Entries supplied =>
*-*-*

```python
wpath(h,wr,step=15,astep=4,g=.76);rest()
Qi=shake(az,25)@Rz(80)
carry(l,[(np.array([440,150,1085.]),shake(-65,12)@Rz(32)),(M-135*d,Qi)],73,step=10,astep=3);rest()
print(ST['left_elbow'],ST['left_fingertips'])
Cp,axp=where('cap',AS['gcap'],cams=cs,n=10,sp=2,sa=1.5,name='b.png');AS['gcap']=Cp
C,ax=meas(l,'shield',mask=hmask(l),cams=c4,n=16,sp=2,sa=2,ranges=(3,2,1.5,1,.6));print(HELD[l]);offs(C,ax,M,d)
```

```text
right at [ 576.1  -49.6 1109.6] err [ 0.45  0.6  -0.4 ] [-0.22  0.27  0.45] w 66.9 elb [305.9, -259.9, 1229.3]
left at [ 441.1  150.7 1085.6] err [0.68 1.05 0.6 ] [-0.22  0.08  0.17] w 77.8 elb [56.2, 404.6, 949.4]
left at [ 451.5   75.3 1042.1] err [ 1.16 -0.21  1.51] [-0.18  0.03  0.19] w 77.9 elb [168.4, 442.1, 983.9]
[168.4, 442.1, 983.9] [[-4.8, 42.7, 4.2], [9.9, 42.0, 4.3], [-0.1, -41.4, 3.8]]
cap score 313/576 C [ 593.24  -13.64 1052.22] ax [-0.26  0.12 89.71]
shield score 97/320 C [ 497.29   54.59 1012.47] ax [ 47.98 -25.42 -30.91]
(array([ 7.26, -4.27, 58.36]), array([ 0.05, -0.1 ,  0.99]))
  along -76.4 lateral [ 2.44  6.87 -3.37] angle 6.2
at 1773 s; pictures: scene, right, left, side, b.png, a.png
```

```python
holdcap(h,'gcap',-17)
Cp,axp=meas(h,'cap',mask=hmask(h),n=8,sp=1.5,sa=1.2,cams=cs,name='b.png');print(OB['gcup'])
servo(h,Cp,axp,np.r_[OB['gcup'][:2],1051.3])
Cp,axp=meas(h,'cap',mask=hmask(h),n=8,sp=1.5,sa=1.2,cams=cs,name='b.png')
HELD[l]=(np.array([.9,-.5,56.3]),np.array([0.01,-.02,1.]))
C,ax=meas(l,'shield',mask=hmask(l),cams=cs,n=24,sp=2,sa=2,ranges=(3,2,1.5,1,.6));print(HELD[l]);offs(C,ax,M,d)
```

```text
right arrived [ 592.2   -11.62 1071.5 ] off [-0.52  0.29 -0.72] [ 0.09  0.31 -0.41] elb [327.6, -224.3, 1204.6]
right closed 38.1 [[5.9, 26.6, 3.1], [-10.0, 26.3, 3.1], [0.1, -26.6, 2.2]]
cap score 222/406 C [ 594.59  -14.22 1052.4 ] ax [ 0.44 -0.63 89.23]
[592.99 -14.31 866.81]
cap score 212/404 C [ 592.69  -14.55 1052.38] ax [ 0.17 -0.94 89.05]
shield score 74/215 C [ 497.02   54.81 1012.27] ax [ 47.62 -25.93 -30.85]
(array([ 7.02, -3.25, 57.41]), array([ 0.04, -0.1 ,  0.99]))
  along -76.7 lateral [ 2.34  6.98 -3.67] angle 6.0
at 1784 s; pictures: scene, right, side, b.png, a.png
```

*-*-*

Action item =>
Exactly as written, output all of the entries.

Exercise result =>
```python
wpath(h,wr,step=15,astep=4,g=.76);rest()
Qi=shake(az,25)@Rz(80)
carry(l,[(np.array([440,150,1085.]),shake(-65,12)@Rz(32)),(M-135*d,Qi)],73,step=10,astep=3);rest()
print(ST['left_elbow'],ST['left_fingertips'])
Cp,axp=where('cap',AS['gcap'],cams=cs,n=10,sp=2,sa=1.5,name='b.png');AS['gcap']=Cp
C,ax=meas(l,'shield',mask=hmask(l),cams=c4,n=16,sp=2,sa=2,ranges=(3,2,1.5,1,.6));print(HELD[l]);offs(C,ax,M,d)
```

```text
right at [ 576.1  -49.6 1109.6] err [ 0.45  0.6  -0.4 ] [-0.22  0.27  0.45] w 66.9 elb [305.9, -259.9, 1229.3]
left at [ 441.1  150.7 1085.6] err [0.68 1.05 0.6 ] [-0.22  0.08  0.17] w 77.8 elb [56.2, 404.6, 949.4]
left at [ 451.5   75.3 1042.1] err [ 1.16 -0.21  1.51] [-0.18  0.03  0.19] w 77.9 elb [168.4, 442.1, 983.9]
[168.4, 442.1, 983.9] [[-4.8, 42.7, 4.2], [9.9, 42.0, 4.3], [-0.1, -41.4, 3.8]]
cap score 313/576 C [ 593.24  -13.64 1052.22] ax [-0.26  0.12 89.71]
shield score 97/320 C [ 497.29   54.59 1012.47] ax [ 47.98 -25.42 -30.91]
(array([ 7.26, -4.27, 58.36]), array([ 0.05, -0.1 ,  0.99]))
  along -76.4 lateral [ 2.44  6.87 -3.37] angle 6.2
at 1773 s; pictures: scene, right, left, side, b.png, a.png
```

```python
holdcap(h,'gcap',-17)
Cp,axp=meas(h,'cap',mask=hmask(h),n=8,sp=1.5,sa=1.2,cams=cs,name='b.png');print(OB['gcup'])
servo(h,Cp,axp,np.r_[OB['gcup'][:2],1051.3])
Cp,axp=meas(h,'cap',mask=hmask(h),n=8,sp=1.5,sa=1.2,cams=cs,name='b.png')
HELD[l]=(np.array([.9,-.5,56.3]),np.array([0.01,-.02,1.]))
C,ax=meas(l,'shield',mask=hmask(l),cams=cs,n=24,sp=2,sa=2,ranges=(3,2,1.5,1,.6));print(HELD[l]);offs(C,ax,M,d)
```

```text
right arrived [ 592.2   -11.62 1071.5 ] off [-0.52  0.29 -0.72] [ 0.09  0.31 -0.41] elb [327.6, -224.3, 1204.6]
right closed 38.1 [[5.9, 26.6, 3.1], [-10.0, 26.3, 3.1], [0.1, -26.6, 2.2]]
cap score 222/406 C [ 594.59  -14.22 1052.4 ] ax [ 0.44 -0.63 89.23]
[592.99 -14.31 866.81]
cap score 212/404 C [ 592.69  -14.55 1052.38] ax [ 0.17 -0.94 89.05]
shield score 74/215 C [ 497.02   54.81 1012.27] ax [ 47.62 -25.93 -30.85]
(array([ 7.02, -3.25, 57.41]), array([ 0.04, -0.1 ,  0.99]))
  along -76.7 lateral [ 2.34  6.98 -3.67] angle 6.0
at 1784 s; pictures: scene, right, side, b.png, a.png
```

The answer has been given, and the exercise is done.